Anyway, so I used up all my courage points on seeing her, and therefore never went to a counselor again even in the years after grad school when I was even more depressed and digging my way into debt because I couldn't stop spending. I eventually got out of it, but GAH.
Over 15 years ago and I still want to meet her and punch her in the fucking face.
Reply
Funny: The very first appointment I had at that place, when I took a long test and talked with a different psychiatric nurse before getting in to talk to the doctor who ran the practice and gave the official diagnosis. She took me into a room and said "Don't worry if you see things moving in the air vents.

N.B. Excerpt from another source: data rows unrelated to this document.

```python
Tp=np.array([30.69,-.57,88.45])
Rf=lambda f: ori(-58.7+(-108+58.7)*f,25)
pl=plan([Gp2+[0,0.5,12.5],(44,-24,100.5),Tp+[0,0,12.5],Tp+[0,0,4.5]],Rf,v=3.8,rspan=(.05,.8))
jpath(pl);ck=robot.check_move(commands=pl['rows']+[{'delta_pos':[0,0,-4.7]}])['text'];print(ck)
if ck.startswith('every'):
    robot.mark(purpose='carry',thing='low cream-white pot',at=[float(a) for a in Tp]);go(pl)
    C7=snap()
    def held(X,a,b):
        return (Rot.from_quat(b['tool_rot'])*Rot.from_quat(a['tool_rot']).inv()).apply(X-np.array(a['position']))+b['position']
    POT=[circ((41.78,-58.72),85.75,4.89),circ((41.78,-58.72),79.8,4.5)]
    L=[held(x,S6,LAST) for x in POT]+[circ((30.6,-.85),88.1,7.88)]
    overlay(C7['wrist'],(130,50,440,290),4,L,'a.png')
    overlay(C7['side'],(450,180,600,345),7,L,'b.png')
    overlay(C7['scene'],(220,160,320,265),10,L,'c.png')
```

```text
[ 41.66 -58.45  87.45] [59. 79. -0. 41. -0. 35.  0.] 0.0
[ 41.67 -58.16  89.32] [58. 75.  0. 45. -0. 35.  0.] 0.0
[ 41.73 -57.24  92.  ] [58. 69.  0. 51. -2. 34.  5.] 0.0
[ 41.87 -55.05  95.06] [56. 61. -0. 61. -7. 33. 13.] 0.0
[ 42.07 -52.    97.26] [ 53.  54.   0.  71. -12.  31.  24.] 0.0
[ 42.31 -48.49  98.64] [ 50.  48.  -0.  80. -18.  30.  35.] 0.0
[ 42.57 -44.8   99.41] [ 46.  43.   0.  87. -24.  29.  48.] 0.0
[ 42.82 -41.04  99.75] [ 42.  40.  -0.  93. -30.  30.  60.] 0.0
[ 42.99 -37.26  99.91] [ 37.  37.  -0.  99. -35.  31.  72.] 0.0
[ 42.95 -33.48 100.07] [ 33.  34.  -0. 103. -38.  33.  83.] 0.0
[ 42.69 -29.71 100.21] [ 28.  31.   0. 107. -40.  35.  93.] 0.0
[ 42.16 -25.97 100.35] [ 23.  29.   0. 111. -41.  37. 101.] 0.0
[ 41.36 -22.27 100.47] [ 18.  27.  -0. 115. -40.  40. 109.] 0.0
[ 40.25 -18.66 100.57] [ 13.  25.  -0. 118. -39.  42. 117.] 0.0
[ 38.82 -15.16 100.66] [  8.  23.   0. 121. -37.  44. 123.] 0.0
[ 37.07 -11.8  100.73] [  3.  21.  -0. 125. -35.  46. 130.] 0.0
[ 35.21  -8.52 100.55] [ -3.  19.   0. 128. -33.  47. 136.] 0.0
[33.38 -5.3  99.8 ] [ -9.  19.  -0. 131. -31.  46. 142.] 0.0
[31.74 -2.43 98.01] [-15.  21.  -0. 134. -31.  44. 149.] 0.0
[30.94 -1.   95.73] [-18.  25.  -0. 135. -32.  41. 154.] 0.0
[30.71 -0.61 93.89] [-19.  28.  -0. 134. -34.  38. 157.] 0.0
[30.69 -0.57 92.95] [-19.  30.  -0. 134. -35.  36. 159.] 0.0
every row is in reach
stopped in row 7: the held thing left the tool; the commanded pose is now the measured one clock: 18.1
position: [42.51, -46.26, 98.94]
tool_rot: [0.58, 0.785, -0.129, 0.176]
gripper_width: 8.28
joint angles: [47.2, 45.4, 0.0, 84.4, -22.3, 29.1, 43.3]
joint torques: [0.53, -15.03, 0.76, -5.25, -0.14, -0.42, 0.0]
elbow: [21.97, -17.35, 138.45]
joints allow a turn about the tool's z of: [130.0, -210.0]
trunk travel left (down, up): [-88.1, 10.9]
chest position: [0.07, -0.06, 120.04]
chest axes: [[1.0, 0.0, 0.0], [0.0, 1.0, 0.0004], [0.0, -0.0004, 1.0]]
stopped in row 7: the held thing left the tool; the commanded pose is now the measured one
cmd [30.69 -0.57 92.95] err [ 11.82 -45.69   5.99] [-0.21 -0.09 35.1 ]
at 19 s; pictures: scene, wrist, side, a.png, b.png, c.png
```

You're not hallucinating: there really are things moving in there." Which did make me idly wonder if I was hallucinating, because I couldn't see anything moving in there! (But it was reassuring that if I was troubled with hallucinations that in that case I wasn't having any. :))
Reply
I think she wanted to make me feel better about it, but when I start a paper due at 8AM at 10PM the night before it's not just the way I work, there's something much worse going on there, and making me feel better about it is not helping the actual problem.
* It is a point of pride that I never turned a paper in late. I even once took my grad school roommate to the ER and sat in the waiting room typing away on my laptop and turned the paper in the next morning.